(61 days)
The Kasha Visual Field System should be used to test the visual field of the human eye.
Not Found
I am sorry, but the provided text does not contain the detailed information necessary to answer your request about acceptance criteria and the study that proves the device meets them. The document is a 510(k) clearance letter for the "Kasha Visual Field System" from the FDA, dated May 28, 1997.
This letter primarily states that the device has been found substantially equivalent to a predicate device and can, therefore, be marketed. It does not include:
- A table of acceptance criteria or reported device performance.
- Details about sample sizes, data provenance, or study design.
- Information on expert ground truth establishment, adjudication methods, or MRMC studies.
- Details about standalone algorithm performance.
- The type of ground truth used.
- Sample size or ground truth establishment for the training set.
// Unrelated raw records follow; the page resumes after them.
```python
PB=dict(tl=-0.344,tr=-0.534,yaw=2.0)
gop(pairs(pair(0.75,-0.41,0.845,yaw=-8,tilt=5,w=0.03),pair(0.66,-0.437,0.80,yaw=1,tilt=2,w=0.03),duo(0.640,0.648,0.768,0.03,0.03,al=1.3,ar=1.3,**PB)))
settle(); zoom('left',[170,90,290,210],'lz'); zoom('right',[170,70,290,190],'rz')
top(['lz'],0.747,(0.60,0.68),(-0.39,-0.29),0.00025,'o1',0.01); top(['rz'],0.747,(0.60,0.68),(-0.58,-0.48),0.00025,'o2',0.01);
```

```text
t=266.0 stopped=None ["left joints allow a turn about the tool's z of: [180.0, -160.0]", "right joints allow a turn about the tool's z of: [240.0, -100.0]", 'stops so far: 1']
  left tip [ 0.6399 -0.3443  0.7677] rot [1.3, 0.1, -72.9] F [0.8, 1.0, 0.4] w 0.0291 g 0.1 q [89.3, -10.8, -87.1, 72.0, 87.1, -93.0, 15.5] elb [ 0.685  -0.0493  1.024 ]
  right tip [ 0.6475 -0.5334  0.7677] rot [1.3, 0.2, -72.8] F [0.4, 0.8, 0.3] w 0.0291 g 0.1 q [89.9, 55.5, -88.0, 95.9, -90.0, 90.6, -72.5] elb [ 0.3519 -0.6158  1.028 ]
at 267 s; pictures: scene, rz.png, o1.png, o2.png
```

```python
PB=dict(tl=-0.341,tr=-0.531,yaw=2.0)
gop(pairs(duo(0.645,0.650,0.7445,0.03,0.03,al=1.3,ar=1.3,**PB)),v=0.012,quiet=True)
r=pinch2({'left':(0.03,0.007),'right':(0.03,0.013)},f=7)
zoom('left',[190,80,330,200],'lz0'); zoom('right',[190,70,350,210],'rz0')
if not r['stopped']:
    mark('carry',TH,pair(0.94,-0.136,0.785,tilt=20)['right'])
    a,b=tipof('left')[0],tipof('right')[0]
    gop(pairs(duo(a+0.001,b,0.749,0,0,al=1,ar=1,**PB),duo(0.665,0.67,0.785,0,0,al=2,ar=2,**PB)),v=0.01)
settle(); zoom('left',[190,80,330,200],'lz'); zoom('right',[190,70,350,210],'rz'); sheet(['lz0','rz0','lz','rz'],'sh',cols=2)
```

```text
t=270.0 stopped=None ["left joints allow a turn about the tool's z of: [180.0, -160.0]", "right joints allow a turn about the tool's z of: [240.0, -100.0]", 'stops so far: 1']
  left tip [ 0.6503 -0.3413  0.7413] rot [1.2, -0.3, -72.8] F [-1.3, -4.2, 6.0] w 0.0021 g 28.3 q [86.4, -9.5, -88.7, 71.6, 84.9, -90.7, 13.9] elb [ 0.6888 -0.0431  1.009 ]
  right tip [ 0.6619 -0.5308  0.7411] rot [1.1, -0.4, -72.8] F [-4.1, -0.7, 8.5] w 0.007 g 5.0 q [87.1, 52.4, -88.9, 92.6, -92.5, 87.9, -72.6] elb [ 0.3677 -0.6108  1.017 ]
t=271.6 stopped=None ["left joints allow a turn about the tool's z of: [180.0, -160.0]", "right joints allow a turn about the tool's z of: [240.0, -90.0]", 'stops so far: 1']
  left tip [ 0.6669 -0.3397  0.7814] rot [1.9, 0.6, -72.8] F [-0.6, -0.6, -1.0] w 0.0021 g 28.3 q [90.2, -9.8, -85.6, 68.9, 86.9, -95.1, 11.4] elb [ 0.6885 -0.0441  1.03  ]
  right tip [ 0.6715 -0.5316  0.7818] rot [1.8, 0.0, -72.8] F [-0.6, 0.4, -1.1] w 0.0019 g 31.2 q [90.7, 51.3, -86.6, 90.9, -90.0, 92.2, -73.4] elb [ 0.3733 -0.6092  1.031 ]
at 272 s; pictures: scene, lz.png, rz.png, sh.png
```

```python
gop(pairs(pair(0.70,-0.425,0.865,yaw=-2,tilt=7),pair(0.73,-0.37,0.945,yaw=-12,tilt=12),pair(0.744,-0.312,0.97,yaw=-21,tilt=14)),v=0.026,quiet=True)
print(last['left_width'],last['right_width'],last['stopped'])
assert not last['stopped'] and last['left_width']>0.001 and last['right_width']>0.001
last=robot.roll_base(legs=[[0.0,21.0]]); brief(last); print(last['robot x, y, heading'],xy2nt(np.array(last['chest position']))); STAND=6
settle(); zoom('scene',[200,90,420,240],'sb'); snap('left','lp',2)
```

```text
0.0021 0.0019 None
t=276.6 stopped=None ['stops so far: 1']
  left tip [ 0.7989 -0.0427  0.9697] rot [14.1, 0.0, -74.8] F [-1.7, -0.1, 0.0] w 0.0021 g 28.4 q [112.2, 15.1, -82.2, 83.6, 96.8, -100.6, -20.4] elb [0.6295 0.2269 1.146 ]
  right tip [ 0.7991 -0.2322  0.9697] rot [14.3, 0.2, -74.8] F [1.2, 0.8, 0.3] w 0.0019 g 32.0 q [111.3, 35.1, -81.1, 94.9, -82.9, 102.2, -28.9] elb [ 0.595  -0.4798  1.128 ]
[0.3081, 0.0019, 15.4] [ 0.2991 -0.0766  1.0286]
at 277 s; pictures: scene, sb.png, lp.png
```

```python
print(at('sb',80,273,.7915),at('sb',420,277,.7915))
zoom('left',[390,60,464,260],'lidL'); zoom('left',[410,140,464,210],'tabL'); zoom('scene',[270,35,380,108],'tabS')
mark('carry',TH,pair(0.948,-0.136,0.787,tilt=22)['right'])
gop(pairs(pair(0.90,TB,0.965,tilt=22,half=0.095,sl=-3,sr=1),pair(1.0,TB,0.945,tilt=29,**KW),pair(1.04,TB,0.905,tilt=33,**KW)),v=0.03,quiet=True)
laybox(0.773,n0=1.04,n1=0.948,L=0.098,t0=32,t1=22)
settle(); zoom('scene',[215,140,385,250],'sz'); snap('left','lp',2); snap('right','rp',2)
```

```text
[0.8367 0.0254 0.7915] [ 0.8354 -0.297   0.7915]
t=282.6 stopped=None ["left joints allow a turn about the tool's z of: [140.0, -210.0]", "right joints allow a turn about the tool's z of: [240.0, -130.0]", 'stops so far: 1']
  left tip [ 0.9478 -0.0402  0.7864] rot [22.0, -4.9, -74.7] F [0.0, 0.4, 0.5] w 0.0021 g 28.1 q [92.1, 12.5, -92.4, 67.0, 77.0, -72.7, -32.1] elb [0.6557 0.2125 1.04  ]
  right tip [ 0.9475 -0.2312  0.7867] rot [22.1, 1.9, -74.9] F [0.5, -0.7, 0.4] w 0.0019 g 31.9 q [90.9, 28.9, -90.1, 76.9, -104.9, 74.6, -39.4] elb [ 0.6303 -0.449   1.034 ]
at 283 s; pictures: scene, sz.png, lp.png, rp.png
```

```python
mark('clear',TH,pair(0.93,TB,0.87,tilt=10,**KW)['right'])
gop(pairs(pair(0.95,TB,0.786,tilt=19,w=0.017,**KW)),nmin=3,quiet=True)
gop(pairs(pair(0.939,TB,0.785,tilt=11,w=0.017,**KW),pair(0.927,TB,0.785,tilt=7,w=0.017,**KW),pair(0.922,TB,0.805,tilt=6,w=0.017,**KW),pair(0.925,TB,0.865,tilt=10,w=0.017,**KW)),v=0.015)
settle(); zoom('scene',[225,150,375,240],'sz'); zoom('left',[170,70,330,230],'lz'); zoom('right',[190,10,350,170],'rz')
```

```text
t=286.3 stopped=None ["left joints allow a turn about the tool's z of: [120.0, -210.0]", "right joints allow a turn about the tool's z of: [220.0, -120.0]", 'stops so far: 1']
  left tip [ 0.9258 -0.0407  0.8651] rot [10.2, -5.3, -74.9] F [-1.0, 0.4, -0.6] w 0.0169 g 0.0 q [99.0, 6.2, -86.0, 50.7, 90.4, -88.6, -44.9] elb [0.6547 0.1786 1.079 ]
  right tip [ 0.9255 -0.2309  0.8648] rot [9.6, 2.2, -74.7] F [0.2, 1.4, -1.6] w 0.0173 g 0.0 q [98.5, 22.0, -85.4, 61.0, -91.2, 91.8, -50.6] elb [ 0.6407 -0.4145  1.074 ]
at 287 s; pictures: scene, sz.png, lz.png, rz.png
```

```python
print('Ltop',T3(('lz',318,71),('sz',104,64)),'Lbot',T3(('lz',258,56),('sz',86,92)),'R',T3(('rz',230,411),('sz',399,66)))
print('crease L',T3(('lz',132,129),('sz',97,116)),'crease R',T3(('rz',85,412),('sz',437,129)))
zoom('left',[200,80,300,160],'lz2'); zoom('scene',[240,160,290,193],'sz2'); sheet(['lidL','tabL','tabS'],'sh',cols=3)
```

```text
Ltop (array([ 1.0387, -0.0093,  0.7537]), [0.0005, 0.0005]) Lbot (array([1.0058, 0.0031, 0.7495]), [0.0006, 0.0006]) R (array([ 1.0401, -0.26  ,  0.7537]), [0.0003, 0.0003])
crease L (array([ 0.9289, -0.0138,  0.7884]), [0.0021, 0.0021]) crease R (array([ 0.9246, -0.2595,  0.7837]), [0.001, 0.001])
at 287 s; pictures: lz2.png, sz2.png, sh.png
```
The document focuses on the regulatory clearance based on substantial equivalence, rather than providing the performance study details for the device.
§ 886.1605 Perimeter.
(a)
Identification. A perimeter is an AC-powered or manual device intended to determine the extent of the peripheral visual field of a patient. The device projects light on various points of a curved surface, and the patient indicates whether he or she sees the light.(b)
Classification. Class I (general controls). The device is exempt from the premarket notification procedures in subpart E of part 807 of this chapter, subject to the limitations in § 886.9. The device is also exempt from the current good manufacturing practice requirements of the quality system regulation in part 820 of this chapter, with the exception of § 820.180, with respect to general requirements concerning records, and § 820.198, with respect to complaint files.